You really don't know what was said between them in the interim period before you got together
Maybe she did want him back,maybe she still loved him? obviously there are alot of very hurt and bitter feelings.Not an excuse for any bad behaviour on her part but not easy for her to live with.

lilaloves · 04/03/2015 21:50

Also you say "we" keep receiving her texts,"we" try to ignore her,but is it sent to you or your dh? If messages are sent to your dh,its nothing to do with you,let him deal with it,let them have a relationship as parents,let them sort it out.If your dh feels its too much and wants to stop the texts why can't he tell her? There doesn't need to be any contact or input from you at all.Maybe you trying to be involved in their business makes her worse.

lilaloves · 04/03/2015 22:00

I don't think she is looking for a fight.I think she wants to feel heard.To know her opinion still matters.Maybe she finds "letting go "of her dd when she visits you very difficult.Maybe she is attention seeking,but behind that is usually a need for something?

EveDallas · 04/03/2015 22:13

Ignore, ignore, ignore.

You have to try to detach. It was the best thing I ever did. Ignored any communication from ExW - she was talking to DH not me. Ignored any communication that slagged me off - she didn't know me so her view was worthless. Ignored any instruction to do with DSD - I did as DH wanted me to do with his child. Ignored any comments from DSD - either I didn't hear them or "That's nice love" "Oh is that right love, never mind"

It's easier said than done - I've been on here stewing over yet another text, yet another email more times than I care to admit. But in the end - ignoring was all I could do, and you know what, pretty soon I didn't care. Fake it till you make it and all that. Now I couldn't give a shiny shit. I'm fine, DH is fine, DSD is fine. It's all water under the bridge.

PeruvianFoodLover · 04/03/2015 22:18

OP Just to put an alternative pont of view to lilas in relation to your DPs ex - I do have an idea of how it feels, I am in the "same shoes" as she is, and yet, I have absolutely no sympathy or understanding of her behaviour.

My DD has a stepmum - and I cannot relate to any of the sentiment that lila has attributed to mums in her posts.

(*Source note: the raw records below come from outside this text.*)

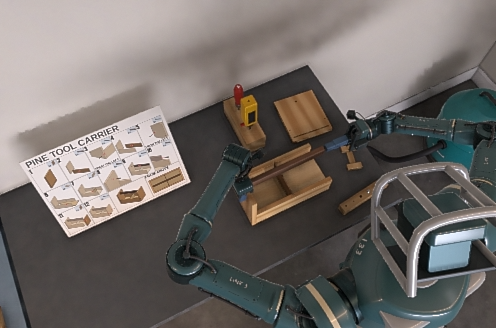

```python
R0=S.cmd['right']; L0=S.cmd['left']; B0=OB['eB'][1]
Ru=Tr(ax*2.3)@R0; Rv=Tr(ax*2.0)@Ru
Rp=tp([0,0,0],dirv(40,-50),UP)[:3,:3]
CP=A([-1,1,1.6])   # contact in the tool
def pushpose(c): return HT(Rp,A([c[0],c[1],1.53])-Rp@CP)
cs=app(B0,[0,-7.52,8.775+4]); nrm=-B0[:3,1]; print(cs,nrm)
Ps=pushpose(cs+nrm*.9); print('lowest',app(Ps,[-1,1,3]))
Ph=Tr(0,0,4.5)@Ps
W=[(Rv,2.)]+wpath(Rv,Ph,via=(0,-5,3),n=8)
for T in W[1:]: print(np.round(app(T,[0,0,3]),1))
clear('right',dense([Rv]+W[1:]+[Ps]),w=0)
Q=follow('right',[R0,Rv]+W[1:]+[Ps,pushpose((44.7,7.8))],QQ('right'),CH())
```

Wdigin2this · 05/03/2015 00:10

I'm a SM of many years, but also mother to my own DC's who also have a SM! I am just glad they like her and she is very nice to them, so I accord her the respect she deserves. I don't understand women who use their children (young or grown) as weapons/tools in their war against the ex and his new partner!

TheMumsRush · 05/03/2015 07:33

If I were you I'd just let DH deal with her, ignorance is bliss after all Smile I wouldn't block her number though, what I'd there was an emergency? Is hate not being able to call my ex when my child was in his care, only respond to relevant texts and let her leave a message and decide if it needs answering

TheMumsRush · 05/03/2015 07:33

Sorry, on phone app and I can't see what I'm typing after a while Confused

lilaloves · 05/03/2015 10:20

I wasn't condoning her behaviour, rather looking to see the reason she acts like this,then it's easier to find a solution.
So often,but maybe not in your case, women become involved with a man who has previously been married with kids and seem to want the ex wife to disappear into thin air.To have no contact with the dh,to limit communication,her very existence seems to annoy.They are still parents to a child,they still need to be a partnership.
She still has a vital role but insecurity on the new wifes part seems to come into play.There is fault on both sides.But I believe there is a place for everyone in the dc's lives.

FireflyLight · 05/03/2015 10:34

Where I can understand what you're trying to say, Lila, the OP hasn't tried or wanted DSD's mum to disappear. That is something that's never going to happen as they share a child. By all means she can express his unhappiness about anything to trivial about her daughter. But weather the reasons you are suggesting for her behaviour are true or not, it doesn't excuse or give her the right to especially comment and send text messages about the OP's relationship with her ex. That is none of her business. Her only business with the her ex from now on should be about DSD and nothing else.